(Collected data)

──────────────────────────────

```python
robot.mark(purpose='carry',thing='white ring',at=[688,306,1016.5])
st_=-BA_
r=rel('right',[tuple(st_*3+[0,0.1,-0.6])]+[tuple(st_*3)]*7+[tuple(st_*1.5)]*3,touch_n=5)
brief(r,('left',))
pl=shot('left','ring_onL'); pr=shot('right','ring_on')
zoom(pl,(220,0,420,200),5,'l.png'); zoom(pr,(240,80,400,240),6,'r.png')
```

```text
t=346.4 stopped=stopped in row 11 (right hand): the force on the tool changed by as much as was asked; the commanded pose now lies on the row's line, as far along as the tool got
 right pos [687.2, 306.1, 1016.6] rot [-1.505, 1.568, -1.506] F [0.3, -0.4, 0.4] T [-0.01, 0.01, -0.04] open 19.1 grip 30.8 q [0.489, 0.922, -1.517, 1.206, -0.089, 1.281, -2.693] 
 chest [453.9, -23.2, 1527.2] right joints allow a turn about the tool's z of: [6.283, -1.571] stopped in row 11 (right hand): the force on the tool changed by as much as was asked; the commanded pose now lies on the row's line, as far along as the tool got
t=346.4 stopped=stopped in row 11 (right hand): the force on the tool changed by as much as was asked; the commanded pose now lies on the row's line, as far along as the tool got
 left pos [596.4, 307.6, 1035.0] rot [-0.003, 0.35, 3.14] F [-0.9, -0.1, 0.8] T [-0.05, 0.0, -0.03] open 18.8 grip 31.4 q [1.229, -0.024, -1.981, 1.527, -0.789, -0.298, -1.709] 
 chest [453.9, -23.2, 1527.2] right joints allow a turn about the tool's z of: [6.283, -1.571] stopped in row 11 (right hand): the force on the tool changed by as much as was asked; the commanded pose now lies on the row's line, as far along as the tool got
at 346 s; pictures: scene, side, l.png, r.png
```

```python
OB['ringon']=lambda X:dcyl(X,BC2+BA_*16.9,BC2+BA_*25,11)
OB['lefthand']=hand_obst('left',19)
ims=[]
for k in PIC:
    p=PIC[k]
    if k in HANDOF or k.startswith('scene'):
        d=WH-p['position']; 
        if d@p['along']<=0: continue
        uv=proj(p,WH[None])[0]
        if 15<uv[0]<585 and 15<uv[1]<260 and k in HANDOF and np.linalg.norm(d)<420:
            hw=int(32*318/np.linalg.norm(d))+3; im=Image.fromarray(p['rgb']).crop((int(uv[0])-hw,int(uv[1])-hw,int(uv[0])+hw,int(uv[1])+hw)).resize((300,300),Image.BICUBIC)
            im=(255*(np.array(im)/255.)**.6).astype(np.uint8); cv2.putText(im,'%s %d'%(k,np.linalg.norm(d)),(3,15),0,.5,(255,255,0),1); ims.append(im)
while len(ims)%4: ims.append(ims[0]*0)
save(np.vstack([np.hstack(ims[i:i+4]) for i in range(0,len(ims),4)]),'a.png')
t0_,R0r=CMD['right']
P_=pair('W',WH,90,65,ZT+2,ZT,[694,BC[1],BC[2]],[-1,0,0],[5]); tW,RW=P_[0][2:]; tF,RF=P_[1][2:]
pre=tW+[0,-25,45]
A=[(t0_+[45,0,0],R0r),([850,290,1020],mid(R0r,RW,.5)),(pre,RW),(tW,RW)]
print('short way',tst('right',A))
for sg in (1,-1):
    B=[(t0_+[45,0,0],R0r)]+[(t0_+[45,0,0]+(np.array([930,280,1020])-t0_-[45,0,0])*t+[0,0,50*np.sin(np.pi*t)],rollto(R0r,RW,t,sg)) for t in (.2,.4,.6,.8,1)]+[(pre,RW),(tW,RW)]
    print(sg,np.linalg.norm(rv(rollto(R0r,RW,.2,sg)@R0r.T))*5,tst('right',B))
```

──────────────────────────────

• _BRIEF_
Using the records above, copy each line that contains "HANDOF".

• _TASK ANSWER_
    if k in HANDOF or k.startswith('scene'):
        if 15<uv[0]<585 and 15<uv[1]<260 and k in HANDOF and np.linalg.norm(d)<420:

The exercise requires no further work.